Parábola do bom muçulmano

FOI APENAS UM ACIDENTE

Mais uma vez eu remo contra a corrente da crítica majoritária. Embora reconheça em Foi Apenas um Acidente (Yek tasadef sadeh) um libelo poderoso contra a ditadura iraniana, não vejo ali uma coerência que sustente as curvas dramáticas do filme.

Jafar Panahi se vale da estrutura habitual do road movie iraniano para denunciar as formas de tortura e os estragos traumáticos provocados nas vítimas da repressão. Leva seus personagens no rumo de uma catarse feroz, expressando tudo aquilo que os opositores gostariam de cuspir na cara dos seus algozes. Mas um requisito moral impede que se usem os mesmos métodos do governo. Qual o lugar da violência reparadora – é o que se pergunta.

O atropelamento de um cachorro é o primeiro sinal de que as coisas não vão bem para Eghbal (Ebrahim Azizi). Ao levar o carro para conserto numa oficina, seu andar característico é reconhecido por Vahid (Vahid Mobasseri), a quem teria torturado na cadeia. Vahid o sequestra, disposto a enterrá-lo vivo, mas suspende a operação a meio caminho na dúvida se aquele homem seria mesmo o “Perneta” que havia estragado seu rim na tortura e provocado o suicídio de sua noiva. A fim de obter maior certeza, ele sai em busca de outros ex-presos políticos que possam confirmar o reconhecimento.

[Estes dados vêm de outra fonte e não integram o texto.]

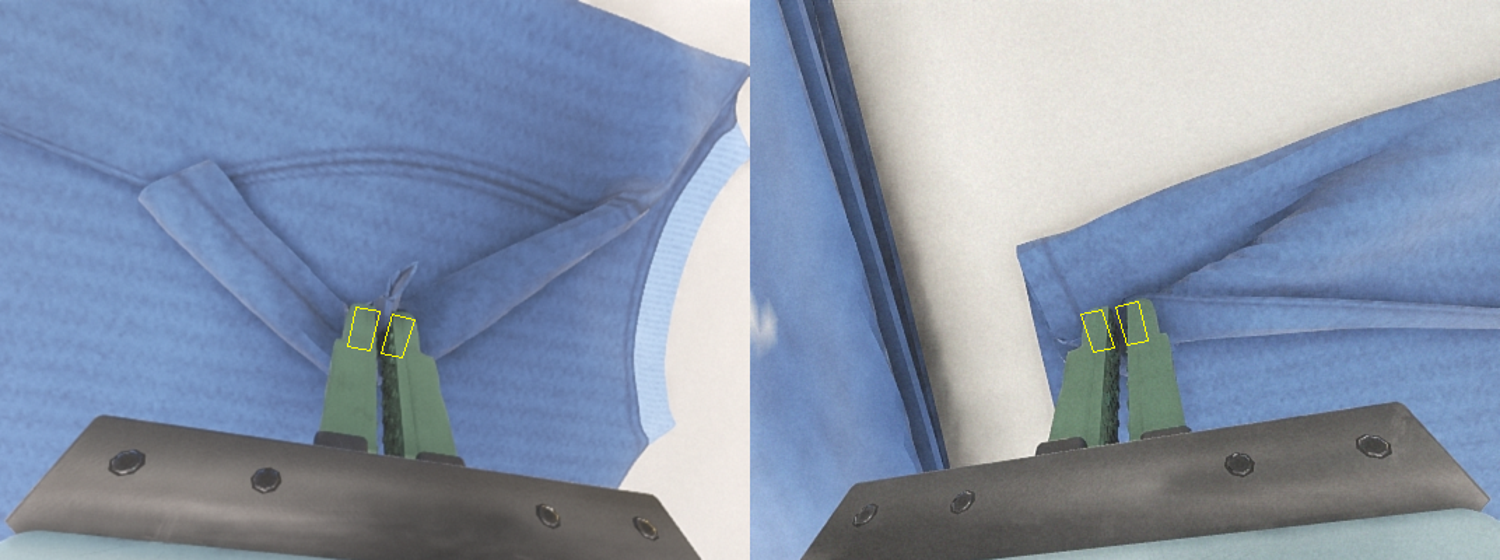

O que se segue tem tintas de comédia mórbida e quase surrealista, especialmente depois que se juntam um casal com roupas de noivos e um rapaz de temperamento explosivo com sede de vingança. Não é à toa que o filme indicado para representar o Irã no próximo Oscar, Causa da Morte: Desconhecida, também tenha uma van no deserto com um corpo prestes a ser enterrado. A metáfora de uma sociedade assombrada pelo silenciamento parece evidente.

Enquanto se move pela cidade, a van de Vahid testemunha a corrupção disseminada pelos vários setores, a insensibilidade da burocracia, mas também a determinação das mulheres em afrontar o status quo, representada pela fotógrafa que só usa o hijab em circunstâncias especiais.

Panahi põe em cena alguns motivos caros ao cinema iraniano e ao seu próprio. Um deles é a dramaturgia do automóvel, um movimento constante que descortina paisagens e dilemas dos personagens. Outro é a noção de obstinação, que leva as pessoas a fazerem de tudo para conseguir alguma coisa, seja um peixinho dourado, seja um par de tênis ou uma verdade redentora. Outro ainda é o balanço moral entre o que se deseja e o que se deve fazer. O senso de justiça, segundo o Alcorão, deve ser temperado pela misericórdia e a compaixão.

Essas virtudes vêm à tona na história de Vahid quando ele e seus amigos descobrem que a mulher do provável torturador está em perigoso trabalho de parto. A virada de comportamento soa excessiva, para além do verossímil diante do perigo potencial. Daí em diante, na minha apreciação, o filme perde um bocado de sua lógica em troca de uma parábola sobre a ética do bom muçulmano.

Há mesmo uma perda de ritmo que se agrava nas cenas finais, quando Panahi expressa, através de uma personagem, sua indignação furiosa contra a violência do regime. Já o plano final é uma representação tão silenciosa e estática quanto eloquente do impasse do cidadão iraniano entre a fúria vingativa e a boa fé.

Foi Apenas um Acidente é um filme politicamente valioso e corajoso. Contribuiu para que o governo iraniano redobrasse sua perseguição a Panahi, condenando-o esta semana a um ano de prisão e dois anos sem poder sair do país – do qual, aliás, ele está fora. Mas nada disso o faz mais merecedor da Palma de Ouro de Cannes do que O Agente Secreto, que ficou com melhor direção e melhor ator. Creio que Juliette Binoche concorda comigo.

>> Foi Apenas um Acidente está nos cinemas.

4 comentários sobre “Parábola do bom muçulmano

  1. O final é bom!!! Também achei o meio do filme mais desinteressante. O texto, por exemplo, na cena de todos no deserto. Mas o início e o final, especialmente, são bons.

  2. Concordo com tudo!

    Mais uma vez confunde-se uma boa história com um bom filme!

    Embora seja bom, não é o melhor.

  3. Oi querido,

    Gostei muito do filme até exatamente o ponto que você menciona na sua critica ! Me deixou com um certo inconforto que nao sabia bem expressar, e acho que a sua leitura me ajudou nisso.